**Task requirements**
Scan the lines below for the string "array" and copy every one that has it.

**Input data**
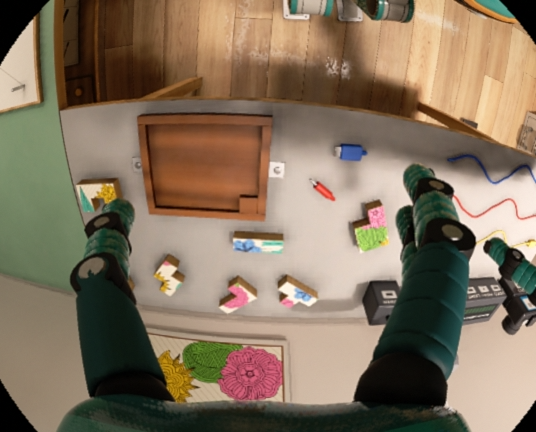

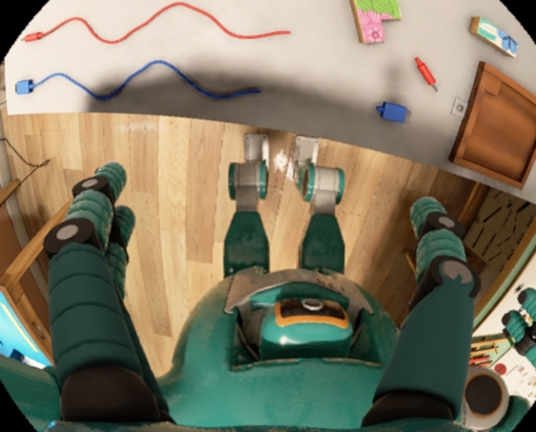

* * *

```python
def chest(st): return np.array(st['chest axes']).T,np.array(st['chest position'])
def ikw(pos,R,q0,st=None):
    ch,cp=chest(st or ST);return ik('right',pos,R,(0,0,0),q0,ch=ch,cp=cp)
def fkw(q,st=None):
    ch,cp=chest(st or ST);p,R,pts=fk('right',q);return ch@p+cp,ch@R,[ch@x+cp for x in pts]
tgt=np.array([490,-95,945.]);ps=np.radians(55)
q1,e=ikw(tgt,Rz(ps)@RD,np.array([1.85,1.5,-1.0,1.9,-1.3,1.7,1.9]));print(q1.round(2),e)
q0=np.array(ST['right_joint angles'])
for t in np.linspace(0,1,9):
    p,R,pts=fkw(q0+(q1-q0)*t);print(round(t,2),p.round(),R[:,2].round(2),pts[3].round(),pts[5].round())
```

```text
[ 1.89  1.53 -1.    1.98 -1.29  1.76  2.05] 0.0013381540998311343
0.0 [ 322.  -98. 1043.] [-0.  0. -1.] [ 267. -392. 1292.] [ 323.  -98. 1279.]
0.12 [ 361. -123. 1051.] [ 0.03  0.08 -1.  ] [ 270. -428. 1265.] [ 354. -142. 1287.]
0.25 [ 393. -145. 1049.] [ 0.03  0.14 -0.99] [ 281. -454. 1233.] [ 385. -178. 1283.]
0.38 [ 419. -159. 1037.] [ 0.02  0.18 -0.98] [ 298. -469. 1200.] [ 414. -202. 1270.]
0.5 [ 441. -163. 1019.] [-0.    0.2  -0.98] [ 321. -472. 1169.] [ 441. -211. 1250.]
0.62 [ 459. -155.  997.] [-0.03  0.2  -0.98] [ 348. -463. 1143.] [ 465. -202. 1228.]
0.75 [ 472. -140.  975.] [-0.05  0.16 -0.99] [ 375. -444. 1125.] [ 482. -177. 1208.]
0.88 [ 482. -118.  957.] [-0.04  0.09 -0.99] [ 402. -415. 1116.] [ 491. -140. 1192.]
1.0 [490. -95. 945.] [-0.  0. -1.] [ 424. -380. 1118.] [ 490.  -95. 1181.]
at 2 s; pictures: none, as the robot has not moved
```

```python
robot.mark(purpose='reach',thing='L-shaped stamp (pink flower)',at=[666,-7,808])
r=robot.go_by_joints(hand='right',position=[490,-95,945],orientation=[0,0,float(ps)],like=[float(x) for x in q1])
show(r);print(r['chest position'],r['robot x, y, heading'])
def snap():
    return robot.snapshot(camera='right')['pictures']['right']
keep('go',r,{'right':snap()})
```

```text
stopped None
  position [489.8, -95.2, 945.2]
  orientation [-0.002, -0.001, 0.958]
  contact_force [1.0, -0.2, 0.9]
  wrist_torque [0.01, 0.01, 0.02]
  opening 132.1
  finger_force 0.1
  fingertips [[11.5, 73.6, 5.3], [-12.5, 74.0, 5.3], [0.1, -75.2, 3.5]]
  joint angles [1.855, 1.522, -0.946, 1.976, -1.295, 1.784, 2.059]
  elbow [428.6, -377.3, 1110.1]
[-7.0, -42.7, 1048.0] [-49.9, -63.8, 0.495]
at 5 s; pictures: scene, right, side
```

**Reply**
def chest(st): return np.array(st['chest axes']).T,np.array(st['chest position'])
tgt=np.array([490,-95,945.]);ps=np.radians(55)
q1,e=ikw(tgt,Rz(ps)@RD,np.array([1.85,1.5,-1.0,1.9,-1.3,1.7,1.9]));print(q1.round(2),e)
q0=np.array(ST['right_joint angles'])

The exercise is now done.